To start on this vision, we are synthesizing some of the world’s best existing work in artificial intelligence (AI), including knowledge acquisition, natural language processing, and knowledge representation, as well as sponsoring targeted research to fill in certain gaps. We believe the time is right to start to create an AI system that has often been imagined but never built: a deep question-answering system for the natural sciences.
Web search engines are the predecessors to this; they are tremendously good at returning piles of web pages which contain the keywords you specify, but you generally cannot simply type in a question into a search engine and just get the answer. You can’t easily ask a search engine, for example, “what happens if I heat powdered iron with concentrated sulfuric acid?” This is a question that any good high-school chemistry student should be able to answer, and in fact we ourselves use questions like this to figure out whether people know chemistry. Even though useful question answering is a central challenge of AI, there are remarkably few research projects in the world that focus on this. And, almost none are trying to do question answering over a large domain, with the degree of complexity and sophistication that we are. We would like to build a computer system that can answer questions at the level of difficulty of the US Advanced Placement examination, which measures competence in a field at the introductory college level. Our near-term goal is to build a computer that can take the AP test in either physics, biology, or chemistry, and score a 4 or a 5 (the two top scores).
Semanticweb.com: How?
Greaves: We divided the Digital Aristotle problem into two linked sub-problems. First, we want to create a system that has sufficiently robust question-answering algorithms to answer a substantial fraction of AP-style questions. There are a lot of important leading-edge AI techniques we are using to do this, and we are also funding original research in this area.
Second, though, we want the system’s scientific knowledge to be created and maintained by non-computer-scientists — ideally, by advanced students and their teachers who know that scientific domain. We believe that this is the only way we can scale to the sizes we require, and cost-effectively create the knowledge bases that we will need. Like Wikipedia, we want to build a system that allows anyone with minimal training to put knowledge into the system, so that the system can answer questions based on that knowledge. This is incredibly challenging — no one has ever built formal knowledge authoring tools of this complexity that were usable by a wide audience. If we are successful at either of these tasks, Project Halo will be a revolution.

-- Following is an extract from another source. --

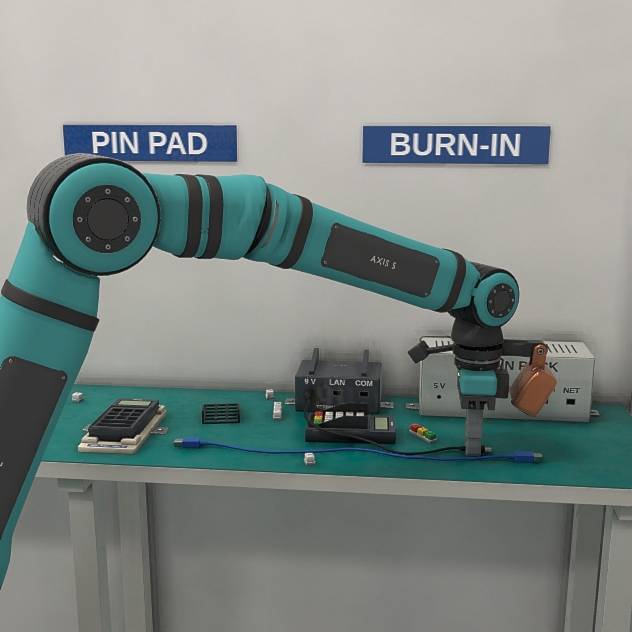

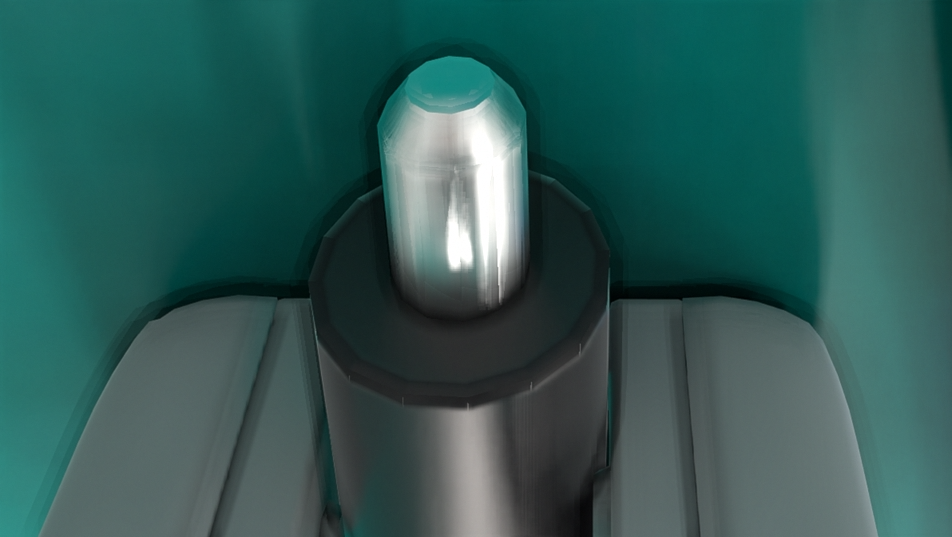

These are clearly “grand challenge”-type problems, and we have a world-class team working on them. Project Halo is being built by some of the leading AI organizations in the world–prominent universities, high-end research institutes like SRI in Menlo Park, leading-edge companies such as Germany’s Ontoprise GmbH. We explicitly set out to get some of the very best people in the work to work on one of the very hardest problems in the world.
Semanticweb.com: Where are you so far in the project, which began in 2004?

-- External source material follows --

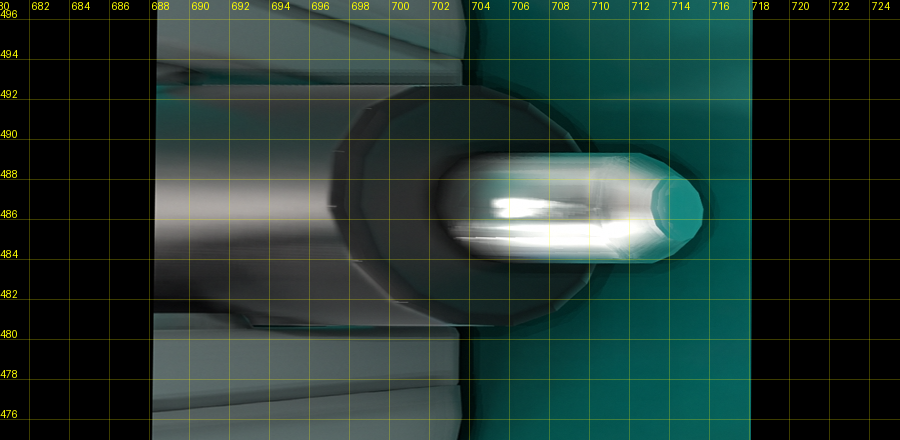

Greaves: One way to answer this is by the numbers. In our last major system evaluation, our system correctly answered around 30% of the questions we posed to it, drawn from a subset of the AP syllabus. We have a target of being able to answer 75% of the questions for our next evaluation, which will happen in the winter. We have touched this level of performance using experts in the lab, but achieving it using actual students as both knowledge authors and question posers will be very challenging.

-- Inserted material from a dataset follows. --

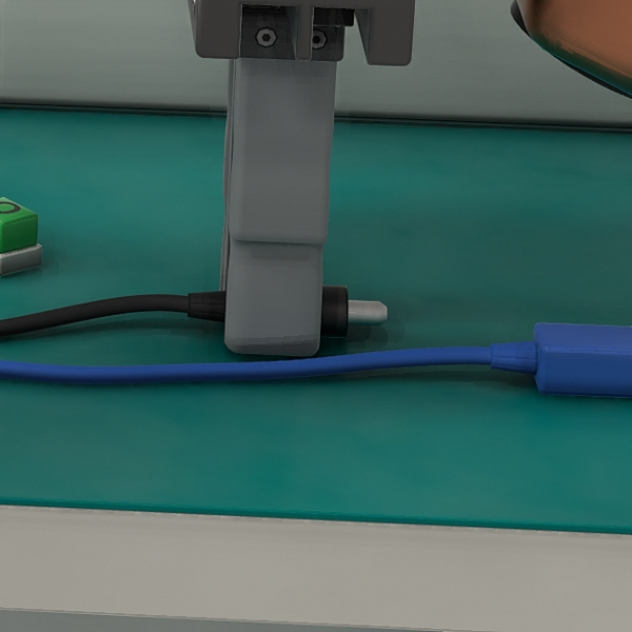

The other way to answer this is by describing the state of the software. To acquire a large amount of basic scientific knowledge–what we call instance information and taxonomic information, along with basic ontology information–Project Halo has developed a semantic wiki. We want to leverage some of the crowd-sourcing and consensus aspects of wikis to also get agreement on instance-level vocabularies as well as the less logically complex information that is require to answer AP-level questions.
A key to acquiring the large amount of high-quality machine-readable data is to allow a similarly large group of people to collaborate on the data. So, our team built a powerful set of extensions to a well-known early semantic wiki called Semantic MediaWiki. These extensions are called the Halo extensions, and make Semantic MediaWiki much more powerful and usable. All of the code is available as open source on Sourceforge, and despite doing zero marketing, we have seen significant pick-up of our basic software.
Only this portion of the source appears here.